8) Of course that is not to say that thematic funds can never prove beneficial to any investor. Thematic funds can add value to the smart investor's portfolio provided he has a view on the underlying theme and can redeem his investments when valuations in the theme have peaked. This is necessary because like we pointed out, the fund manager will not be able to exit the theme (since he is mandated to remain invested in it), so the onus to exit the theme shifts to the investor. For this the investor must have adequate research/information on the theme. This goes against the grain of mutual fund investing which dictates that the fund manager manages money for the investor so that the investor does not have to commit time and resources towards fund management especially since he is paying a fee for the same. However, investors who are confident of their ability to track the theme and make a timely exit can invest a portion of their assets (not more than 10%) in thematic funds.

 

It must be evident to the investor that while thematic funds can add value, the risk of losing all those gains in a downturn is significant.

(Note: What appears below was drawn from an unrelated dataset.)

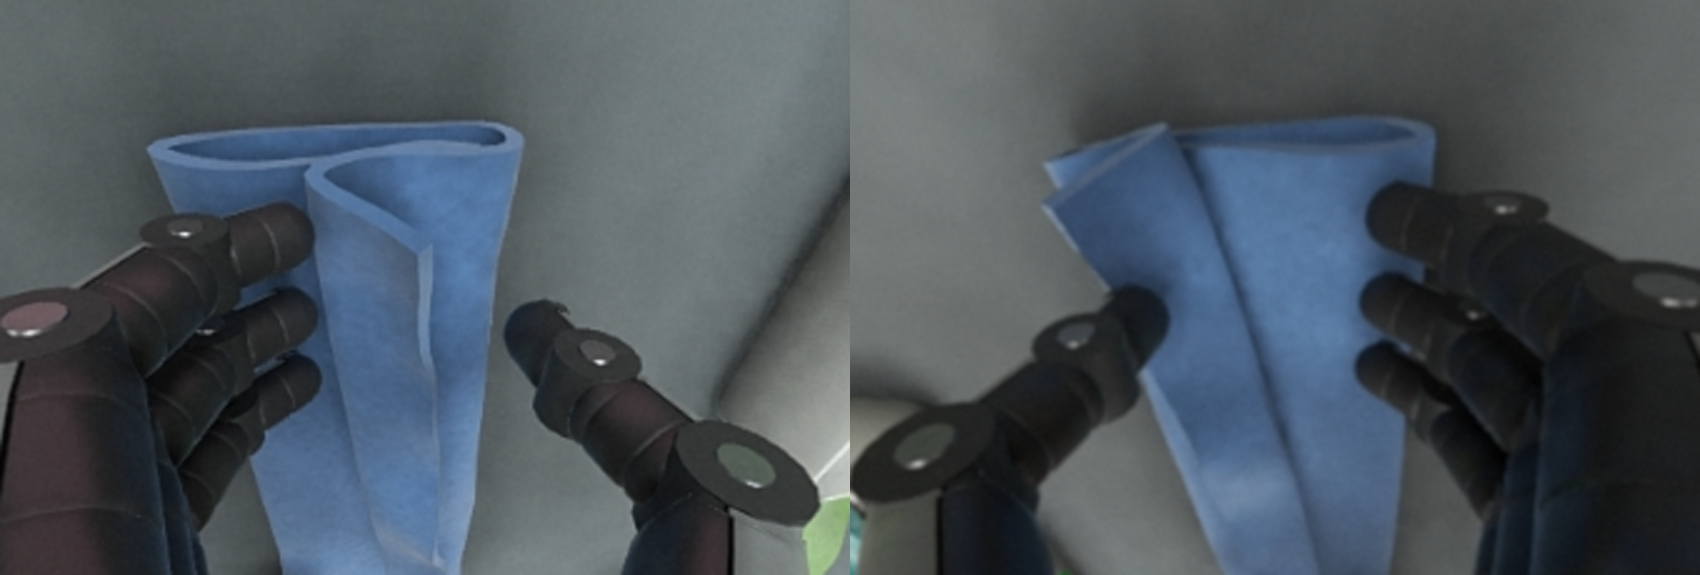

The investor is better off not betting on a particular sector/theme to the exclusion of other themes. Rather prudence demands that he let the fund manager of a diversified equity fund take this decision and bet on the most promising sectors/themes. In our view, regardless of the blistering performance of thematic funds like infrastructure funds, the case to invest in diversified equity funds instead continues to be as compelling as ever.